There were many static locals declared with type QByteArray but used only as const char * later. I changed the types to 'const char *' wherever I could.
In other cases the static locals were used only as performance tweak. There, I simply removed the 'static' keyword. All of them were trivial functions, the 'static' keyword was not necessary and I doubt that it made noticeable difference in execution time.
Do you agree with the pull request? Could you integrate it to the upstream?
I don't really see the problem. The initialization order of these static variables in undefined,
but nevertheless they are intialized by DLLMain and since PythonQt does not define it's own entry function, they should be initialized correctly. We are loading PythonQt dynamically on Windows/Mac/Linux on various compilers and never had this issue, so I am not sure if you are on the right track.
What compiler do you use on Windows? I used VS2012.
The crash was at the first reference to the map (QHash) that means the static instance has not been created. I tried to move the definition of the static function (that refers to the static variable) to the cpp file, but it did not help. So, it is not about the order of the initialisation of static variables. They are not initialised at all.
Have a look at "Recommendations" section on this page:
https://msdn.microsoft.com/en-us/library/windows/desktop/dn633971%28v=vs.85%29.aspx
"Perform simple initializations statically at compile time, rather than in DllMain."
"Defer initialization tasks that can wait until later. Certain error conditions must be detected early so that the application can handle errors gracefully. However, there are tradeoffs between this early detection and the loss of robustness that can result from it. Deferring initialization is often best."
We are using VS2010, VS2012, VS2013 and VS2015, all without any problems.
The problem happens when you load a library dynamically that depends on PythonQt. The crash occurs when this library tries to initialise Python. The static initialisers of PythonQt.dll have not been executed at this point, probably because the dynamic loading of the dependent library (the one that you are loading dynamically and which depends on PythonQt) has not been finished.

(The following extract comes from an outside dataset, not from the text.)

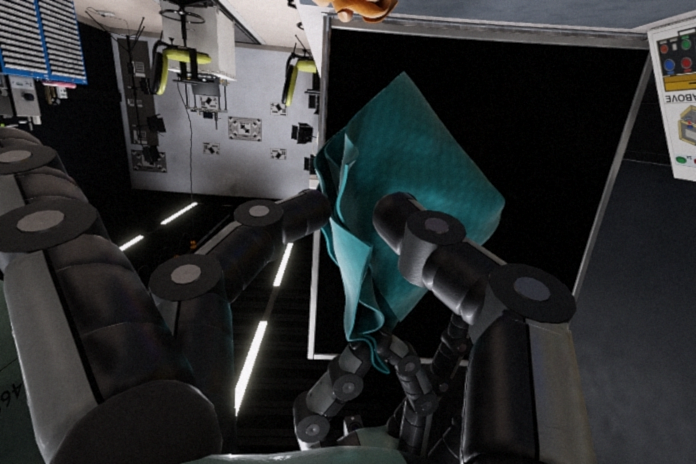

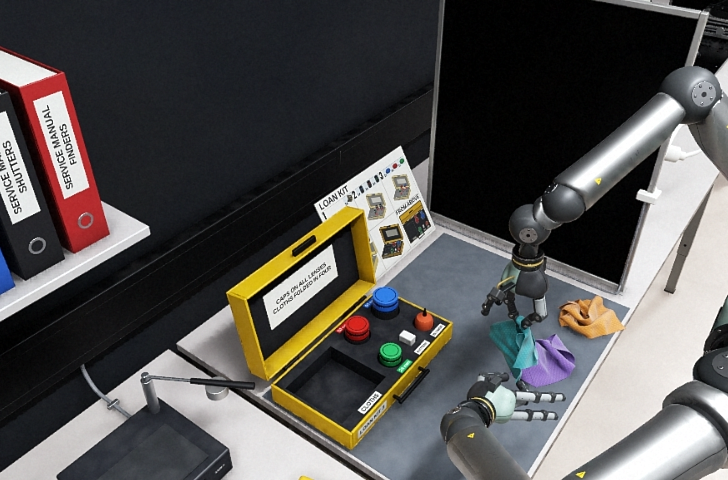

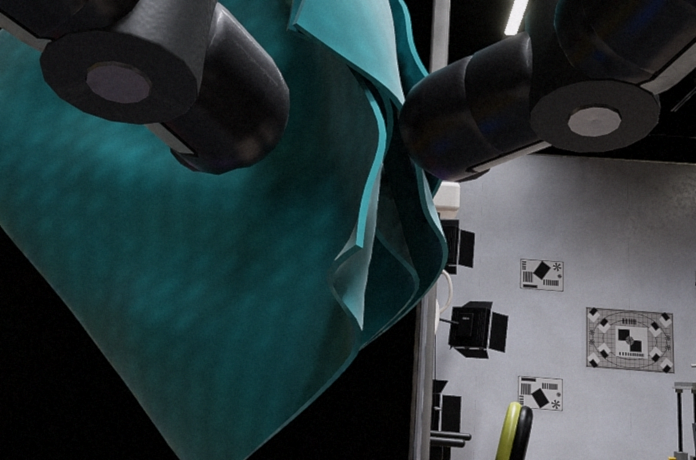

We do exactly that, we load a dll dynamically that depends on PythonQt using Qlibrary and we never ran into that problem. Which makes me wonder what is different in your scenario.
The difference might be that in my case the invocation is in static code, while in yours it is probably not.
Do you guys agree to fix this?
It is easy to see that the current use of static maps goes against the Microsoft recommendation about dll-s, and it does actually cause a crash when PythonQt is called from a static initialiser of another library.
I think your patch changes too much. Static variables in functions should not be affected,
since they will be initialized when the function is called the fist time and not on DLL load time.
Regarding the static global hash tables I agree that we can change that,
I think it might make sense to put all that state into a single struct and create that lazily.
I will not be able to do this soon, but I will put it on my TODO list.
I still think that you are having a strange problem, since it alwasy worked for us on all platfroms.
I have not actually checked if changing the static locals is necessary to avoid the crash. You are probably right. There were some cases when you created a static QByteArray but you used it only as
const char*
later, so you might want to keep those changes, although that's an unrelated issue.Do you have a test case when PythonQt is called from a statically initialised code from another library?
Ah, yes that has to be the reason, we always use PythonQt as a dynamic library.
I created a slimmer pull request to the CTK fork. I tested it, this is sufficient to avoid the crash.